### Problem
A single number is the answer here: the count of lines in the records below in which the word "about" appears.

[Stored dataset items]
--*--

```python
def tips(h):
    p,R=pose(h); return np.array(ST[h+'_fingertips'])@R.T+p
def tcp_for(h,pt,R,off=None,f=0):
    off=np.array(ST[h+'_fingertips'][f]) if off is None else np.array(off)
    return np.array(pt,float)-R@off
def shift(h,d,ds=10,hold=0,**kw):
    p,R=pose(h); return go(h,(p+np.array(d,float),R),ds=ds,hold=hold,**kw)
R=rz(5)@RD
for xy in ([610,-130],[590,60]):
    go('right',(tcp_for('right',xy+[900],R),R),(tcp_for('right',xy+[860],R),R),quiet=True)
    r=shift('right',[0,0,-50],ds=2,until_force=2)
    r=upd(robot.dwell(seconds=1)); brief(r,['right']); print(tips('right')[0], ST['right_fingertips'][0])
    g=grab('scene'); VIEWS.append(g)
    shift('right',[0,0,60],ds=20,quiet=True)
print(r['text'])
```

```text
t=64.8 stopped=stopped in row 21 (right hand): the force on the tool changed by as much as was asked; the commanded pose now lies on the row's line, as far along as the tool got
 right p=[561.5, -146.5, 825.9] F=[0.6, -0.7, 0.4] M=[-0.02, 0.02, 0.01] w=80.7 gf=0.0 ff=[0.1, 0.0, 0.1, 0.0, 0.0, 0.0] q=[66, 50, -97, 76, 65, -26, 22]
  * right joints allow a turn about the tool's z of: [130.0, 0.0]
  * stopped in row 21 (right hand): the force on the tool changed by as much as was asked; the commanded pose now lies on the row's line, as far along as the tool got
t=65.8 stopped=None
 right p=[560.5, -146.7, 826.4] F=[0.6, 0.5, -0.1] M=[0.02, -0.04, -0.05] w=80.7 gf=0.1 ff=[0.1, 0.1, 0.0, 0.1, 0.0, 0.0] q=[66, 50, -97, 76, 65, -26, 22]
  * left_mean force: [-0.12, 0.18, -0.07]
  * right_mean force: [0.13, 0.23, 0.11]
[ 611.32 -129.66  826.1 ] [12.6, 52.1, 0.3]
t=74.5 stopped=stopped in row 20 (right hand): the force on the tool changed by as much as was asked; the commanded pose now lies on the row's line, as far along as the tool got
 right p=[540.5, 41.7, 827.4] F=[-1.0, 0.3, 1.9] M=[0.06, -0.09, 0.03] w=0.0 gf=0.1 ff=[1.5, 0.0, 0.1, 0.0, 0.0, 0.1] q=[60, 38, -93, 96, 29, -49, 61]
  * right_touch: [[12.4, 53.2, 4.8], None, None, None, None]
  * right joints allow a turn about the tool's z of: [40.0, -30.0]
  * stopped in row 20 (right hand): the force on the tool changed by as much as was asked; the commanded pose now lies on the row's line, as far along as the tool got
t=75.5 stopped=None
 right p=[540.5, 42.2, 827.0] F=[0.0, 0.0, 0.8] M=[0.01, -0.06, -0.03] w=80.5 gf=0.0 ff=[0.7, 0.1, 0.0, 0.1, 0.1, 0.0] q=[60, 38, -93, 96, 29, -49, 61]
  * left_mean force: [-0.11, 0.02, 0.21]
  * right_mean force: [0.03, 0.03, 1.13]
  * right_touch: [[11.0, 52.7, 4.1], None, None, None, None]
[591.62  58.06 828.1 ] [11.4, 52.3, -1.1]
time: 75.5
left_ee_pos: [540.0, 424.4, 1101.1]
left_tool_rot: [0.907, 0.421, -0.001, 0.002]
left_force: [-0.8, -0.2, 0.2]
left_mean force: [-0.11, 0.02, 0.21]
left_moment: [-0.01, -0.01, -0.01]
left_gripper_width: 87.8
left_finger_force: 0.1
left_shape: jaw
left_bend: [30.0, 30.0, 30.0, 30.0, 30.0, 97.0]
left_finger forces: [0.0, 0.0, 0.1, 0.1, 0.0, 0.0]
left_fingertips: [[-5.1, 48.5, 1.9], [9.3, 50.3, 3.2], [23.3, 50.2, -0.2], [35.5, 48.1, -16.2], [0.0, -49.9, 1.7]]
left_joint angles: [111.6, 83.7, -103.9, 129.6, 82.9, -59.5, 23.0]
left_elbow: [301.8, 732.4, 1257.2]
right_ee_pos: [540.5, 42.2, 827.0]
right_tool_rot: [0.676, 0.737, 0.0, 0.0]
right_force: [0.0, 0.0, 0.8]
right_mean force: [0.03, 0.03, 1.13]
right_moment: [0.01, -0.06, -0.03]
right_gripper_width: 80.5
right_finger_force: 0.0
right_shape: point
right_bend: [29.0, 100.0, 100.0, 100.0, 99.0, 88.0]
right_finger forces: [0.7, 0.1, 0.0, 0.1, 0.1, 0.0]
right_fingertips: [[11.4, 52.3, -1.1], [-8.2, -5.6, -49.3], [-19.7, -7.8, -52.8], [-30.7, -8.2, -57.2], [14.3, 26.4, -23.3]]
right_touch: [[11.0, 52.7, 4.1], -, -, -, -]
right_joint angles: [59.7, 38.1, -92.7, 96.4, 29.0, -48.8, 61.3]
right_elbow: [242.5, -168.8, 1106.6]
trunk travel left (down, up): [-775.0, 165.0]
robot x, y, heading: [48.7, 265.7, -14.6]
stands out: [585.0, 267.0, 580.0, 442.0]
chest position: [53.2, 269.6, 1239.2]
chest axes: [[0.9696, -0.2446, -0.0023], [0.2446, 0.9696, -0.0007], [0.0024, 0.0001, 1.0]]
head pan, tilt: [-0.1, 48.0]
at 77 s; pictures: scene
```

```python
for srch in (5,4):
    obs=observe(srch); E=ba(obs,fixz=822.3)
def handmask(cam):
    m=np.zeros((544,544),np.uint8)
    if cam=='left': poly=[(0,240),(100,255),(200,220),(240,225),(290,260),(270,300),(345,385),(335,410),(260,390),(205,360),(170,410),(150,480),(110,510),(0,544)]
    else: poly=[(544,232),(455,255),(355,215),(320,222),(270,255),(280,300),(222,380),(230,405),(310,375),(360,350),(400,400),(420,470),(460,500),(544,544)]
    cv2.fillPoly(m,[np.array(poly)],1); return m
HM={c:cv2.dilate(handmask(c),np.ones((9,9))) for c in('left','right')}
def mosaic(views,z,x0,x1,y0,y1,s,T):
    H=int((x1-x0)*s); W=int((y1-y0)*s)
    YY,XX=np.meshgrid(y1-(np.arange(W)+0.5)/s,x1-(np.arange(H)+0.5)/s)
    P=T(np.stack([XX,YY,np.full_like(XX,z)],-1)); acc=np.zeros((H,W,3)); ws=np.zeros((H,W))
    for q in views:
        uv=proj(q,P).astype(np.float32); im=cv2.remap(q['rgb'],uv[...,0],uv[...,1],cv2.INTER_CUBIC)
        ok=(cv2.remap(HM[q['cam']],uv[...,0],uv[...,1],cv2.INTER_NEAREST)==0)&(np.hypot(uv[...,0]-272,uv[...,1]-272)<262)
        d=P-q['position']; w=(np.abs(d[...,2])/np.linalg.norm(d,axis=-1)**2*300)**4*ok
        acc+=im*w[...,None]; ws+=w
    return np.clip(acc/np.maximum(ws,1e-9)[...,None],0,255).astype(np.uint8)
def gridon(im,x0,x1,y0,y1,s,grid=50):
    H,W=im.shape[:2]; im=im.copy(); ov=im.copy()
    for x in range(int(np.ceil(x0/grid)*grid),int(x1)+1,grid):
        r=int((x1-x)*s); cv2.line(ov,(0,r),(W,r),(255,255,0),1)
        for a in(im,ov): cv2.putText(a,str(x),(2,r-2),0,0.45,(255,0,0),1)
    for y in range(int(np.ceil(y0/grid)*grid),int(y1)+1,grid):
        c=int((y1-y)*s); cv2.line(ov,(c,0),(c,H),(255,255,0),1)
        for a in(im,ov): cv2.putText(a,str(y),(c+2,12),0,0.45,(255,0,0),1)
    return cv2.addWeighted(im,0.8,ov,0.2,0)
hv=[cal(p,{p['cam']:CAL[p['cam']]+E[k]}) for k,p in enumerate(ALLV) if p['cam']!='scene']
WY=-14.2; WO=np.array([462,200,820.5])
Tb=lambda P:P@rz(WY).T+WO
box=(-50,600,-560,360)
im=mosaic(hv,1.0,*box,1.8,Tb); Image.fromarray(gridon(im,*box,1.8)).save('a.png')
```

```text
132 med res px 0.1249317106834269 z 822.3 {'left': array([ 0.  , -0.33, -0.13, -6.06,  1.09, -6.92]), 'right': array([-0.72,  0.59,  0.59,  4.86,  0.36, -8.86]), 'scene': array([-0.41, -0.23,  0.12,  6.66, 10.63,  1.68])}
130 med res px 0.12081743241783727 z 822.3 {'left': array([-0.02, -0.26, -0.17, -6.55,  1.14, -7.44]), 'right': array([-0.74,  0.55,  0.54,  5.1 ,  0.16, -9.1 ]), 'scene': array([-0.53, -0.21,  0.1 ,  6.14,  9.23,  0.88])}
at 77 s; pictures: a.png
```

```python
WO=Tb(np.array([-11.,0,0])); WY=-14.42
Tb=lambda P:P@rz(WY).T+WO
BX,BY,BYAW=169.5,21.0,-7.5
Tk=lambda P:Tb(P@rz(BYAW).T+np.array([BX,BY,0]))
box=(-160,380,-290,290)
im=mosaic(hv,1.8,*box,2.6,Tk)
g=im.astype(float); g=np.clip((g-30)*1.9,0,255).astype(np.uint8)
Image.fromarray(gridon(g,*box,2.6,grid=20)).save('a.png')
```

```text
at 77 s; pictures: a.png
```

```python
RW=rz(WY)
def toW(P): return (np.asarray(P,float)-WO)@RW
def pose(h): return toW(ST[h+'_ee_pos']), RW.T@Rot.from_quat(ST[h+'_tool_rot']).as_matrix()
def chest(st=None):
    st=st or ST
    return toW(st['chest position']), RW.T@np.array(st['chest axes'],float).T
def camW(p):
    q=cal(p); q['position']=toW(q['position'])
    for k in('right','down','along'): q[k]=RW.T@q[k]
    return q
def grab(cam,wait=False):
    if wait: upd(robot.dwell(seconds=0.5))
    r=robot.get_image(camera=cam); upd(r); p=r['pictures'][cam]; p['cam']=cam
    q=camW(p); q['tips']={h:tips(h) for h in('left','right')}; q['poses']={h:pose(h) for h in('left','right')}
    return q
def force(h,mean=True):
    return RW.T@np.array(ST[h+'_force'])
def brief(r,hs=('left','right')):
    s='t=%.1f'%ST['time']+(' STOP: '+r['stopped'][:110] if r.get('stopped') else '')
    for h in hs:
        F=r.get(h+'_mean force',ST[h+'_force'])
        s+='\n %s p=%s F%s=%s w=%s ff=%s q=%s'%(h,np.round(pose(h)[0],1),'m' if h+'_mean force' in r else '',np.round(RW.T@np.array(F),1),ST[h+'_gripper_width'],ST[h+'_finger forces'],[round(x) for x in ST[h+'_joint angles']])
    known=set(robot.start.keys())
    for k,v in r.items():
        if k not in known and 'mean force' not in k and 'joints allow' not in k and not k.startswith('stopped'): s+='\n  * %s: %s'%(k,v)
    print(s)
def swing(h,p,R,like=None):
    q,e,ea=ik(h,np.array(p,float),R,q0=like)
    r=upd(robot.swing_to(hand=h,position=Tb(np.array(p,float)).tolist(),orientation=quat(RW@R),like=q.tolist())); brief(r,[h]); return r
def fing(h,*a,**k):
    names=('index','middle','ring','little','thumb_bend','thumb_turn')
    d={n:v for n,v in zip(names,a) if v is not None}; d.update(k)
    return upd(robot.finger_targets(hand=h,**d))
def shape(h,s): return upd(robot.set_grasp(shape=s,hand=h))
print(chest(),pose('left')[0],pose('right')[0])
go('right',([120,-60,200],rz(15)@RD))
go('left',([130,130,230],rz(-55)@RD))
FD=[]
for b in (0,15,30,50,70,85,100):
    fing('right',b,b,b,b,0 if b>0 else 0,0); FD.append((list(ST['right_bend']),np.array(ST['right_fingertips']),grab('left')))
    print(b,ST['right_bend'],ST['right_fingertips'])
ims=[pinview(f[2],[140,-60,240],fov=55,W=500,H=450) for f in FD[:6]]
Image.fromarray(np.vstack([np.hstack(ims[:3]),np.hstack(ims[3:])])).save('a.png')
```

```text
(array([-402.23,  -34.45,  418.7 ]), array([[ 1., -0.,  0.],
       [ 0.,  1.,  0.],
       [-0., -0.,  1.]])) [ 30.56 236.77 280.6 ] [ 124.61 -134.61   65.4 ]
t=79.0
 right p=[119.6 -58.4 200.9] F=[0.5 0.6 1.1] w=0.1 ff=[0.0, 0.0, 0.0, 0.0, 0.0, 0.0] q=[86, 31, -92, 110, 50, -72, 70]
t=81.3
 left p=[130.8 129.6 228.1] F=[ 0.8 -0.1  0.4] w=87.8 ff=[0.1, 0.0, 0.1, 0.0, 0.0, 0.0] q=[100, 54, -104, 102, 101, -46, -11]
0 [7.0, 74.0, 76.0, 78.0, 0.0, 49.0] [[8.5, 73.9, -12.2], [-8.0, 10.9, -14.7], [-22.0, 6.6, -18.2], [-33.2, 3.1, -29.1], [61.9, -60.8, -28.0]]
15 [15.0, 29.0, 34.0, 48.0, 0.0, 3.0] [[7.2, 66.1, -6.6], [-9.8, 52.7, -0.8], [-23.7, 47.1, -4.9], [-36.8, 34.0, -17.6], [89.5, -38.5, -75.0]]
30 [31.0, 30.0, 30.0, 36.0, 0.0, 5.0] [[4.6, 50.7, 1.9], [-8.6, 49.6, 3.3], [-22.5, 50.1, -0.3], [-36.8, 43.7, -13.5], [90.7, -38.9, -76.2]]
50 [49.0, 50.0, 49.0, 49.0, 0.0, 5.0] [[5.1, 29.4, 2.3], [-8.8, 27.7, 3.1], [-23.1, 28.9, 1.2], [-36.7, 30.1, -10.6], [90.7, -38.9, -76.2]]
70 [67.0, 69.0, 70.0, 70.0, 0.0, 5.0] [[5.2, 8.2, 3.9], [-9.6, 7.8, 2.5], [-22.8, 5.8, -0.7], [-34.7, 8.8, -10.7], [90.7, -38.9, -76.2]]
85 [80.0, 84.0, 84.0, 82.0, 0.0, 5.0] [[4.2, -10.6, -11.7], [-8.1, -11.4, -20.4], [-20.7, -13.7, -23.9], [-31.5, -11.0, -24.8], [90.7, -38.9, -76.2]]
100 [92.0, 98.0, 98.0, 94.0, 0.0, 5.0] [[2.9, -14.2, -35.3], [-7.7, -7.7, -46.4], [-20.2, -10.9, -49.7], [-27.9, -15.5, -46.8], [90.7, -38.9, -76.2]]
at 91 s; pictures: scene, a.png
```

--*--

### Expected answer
2